La escena impactó a los primeros agentes: luces encendidas, salón con vasos y colillas, y el cuerpo de Susana en el suelo de su dormitorio. Desde el principio, los investigadores sospecharon que alguien “arregló” el escenario para desviar la atención; con el tiempo, aquella idea de escena manipulada se asentó como la hipótesis de trabajo dominante.
No había puerta forzada ni señales claras de robo. Los indicios físicos resultaron contradictorios y, según reconstrucciones posteriores, el ataque habría combinado un golpe en la cabeza con estrangulamiento en el suelo del dormitorio. La Policía interpretó que algunos elementos se colocaron a posteriori para sembrar pistas falsas.
La investigación fue enorme para una capital pequeña: se tomó declaración a más de 250 personas, se reconstruyeron las últimas horas de Susana y se examinaron movimientos de su entorno cercano. Con todo, no apareció prueba concluyente que vinculase a nadie con el homicidio. La falta de ADN utilizable y la sospecha de manipulación hicieron el resto.
El foco se centró repetidamente en su expareja, pero esa vía nunca se pudo sostener en sede judicial. También se revisaron amistades y relaciones recientes. La familia defendió durante años que el asesino estaba en el círculo próximo de la víctima; la policía, de hecho, insistió en un móvil pasional sin poder acreditarlo en un juzgado.
A nivel pericial y procesal, el caso sufrió idas y venidas.

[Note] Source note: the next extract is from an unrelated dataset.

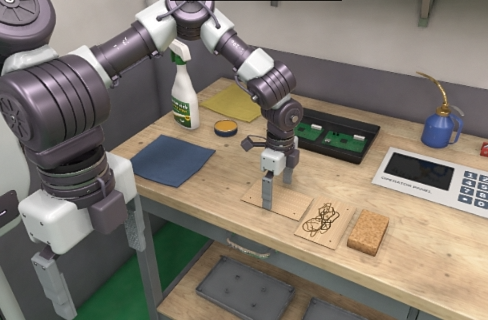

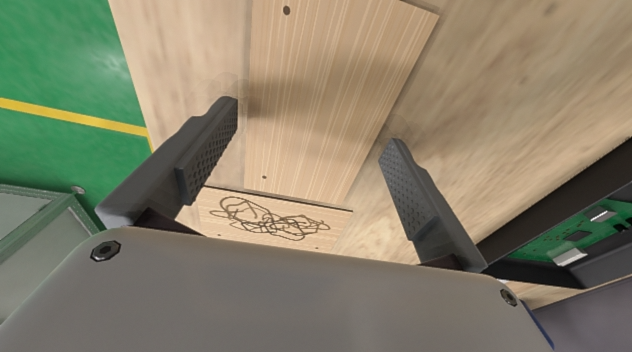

Hubo programas y reportajes que devolvieron el expediente a la primera línea, pero el proceso penal se archivó en 2012 por falta de indicios. Ni un objeto con valor probatorio firme, ni un testigo de cargo, ni una cronología química que cerrara el círculo.

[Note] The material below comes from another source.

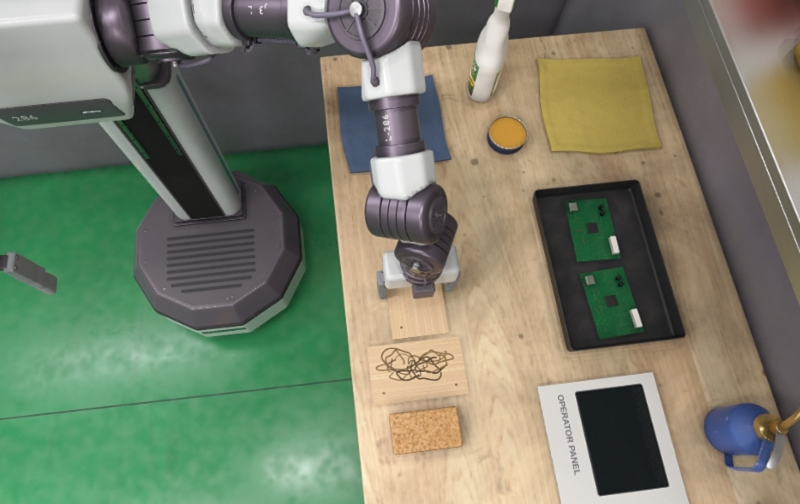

En septiembre de 2020, al cumplirse 20 años, el delito prescribió: la investigación policial continuó de forma oficiosa y periodística, pero se agotó la vía penal para un autor desconocido. Para la familia, aquello no fue un cierre: fue la constatación de que el tiempo también puede convertirse en enemigo de la verdad.

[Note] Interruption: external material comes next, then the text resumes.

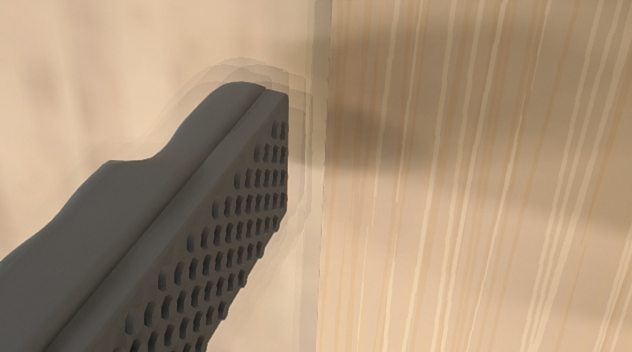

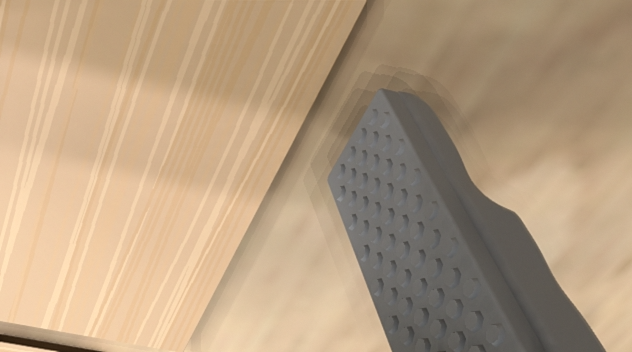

Zamora conservó la memoria del caso como herida abierta. En 2019, una reconstrucción televisiva volvió a poner voz a Estrella Acebes, la hermana que encontró el cuerpo, y recordó que Susana dejó un hijo pequeño. La ciudad, poco acostumbrada a crímenes de esta violencia, convirtió su nombre en sinónimo de injusticia sin respuesta.
A día de hoy, la narrativa mínima del caso sigue siendo tozuda: último contacto la noche previa, vivienda sin forzar, ataque dentro del dormitorio, escena presuntamente manipulada y sin prueba biológica decisiva. Todo lo demás —motivo, autor, hora exacta— quedó empañado por un conjunto de indicios que no alcanzaron el estándar probatorio.
Susana Acebes tenía 26 años. Su asesinato es una lección amarga para la investigación criminal: cuando las primeras horas no fijan un anclaje físico sólido, el tiempo borra caminos y la justicia corre detrás de un rastro que ya no está. En Zamora, cada aniversario repite la misma frase: “no descansaremos hasta saber quién mató a Susana”.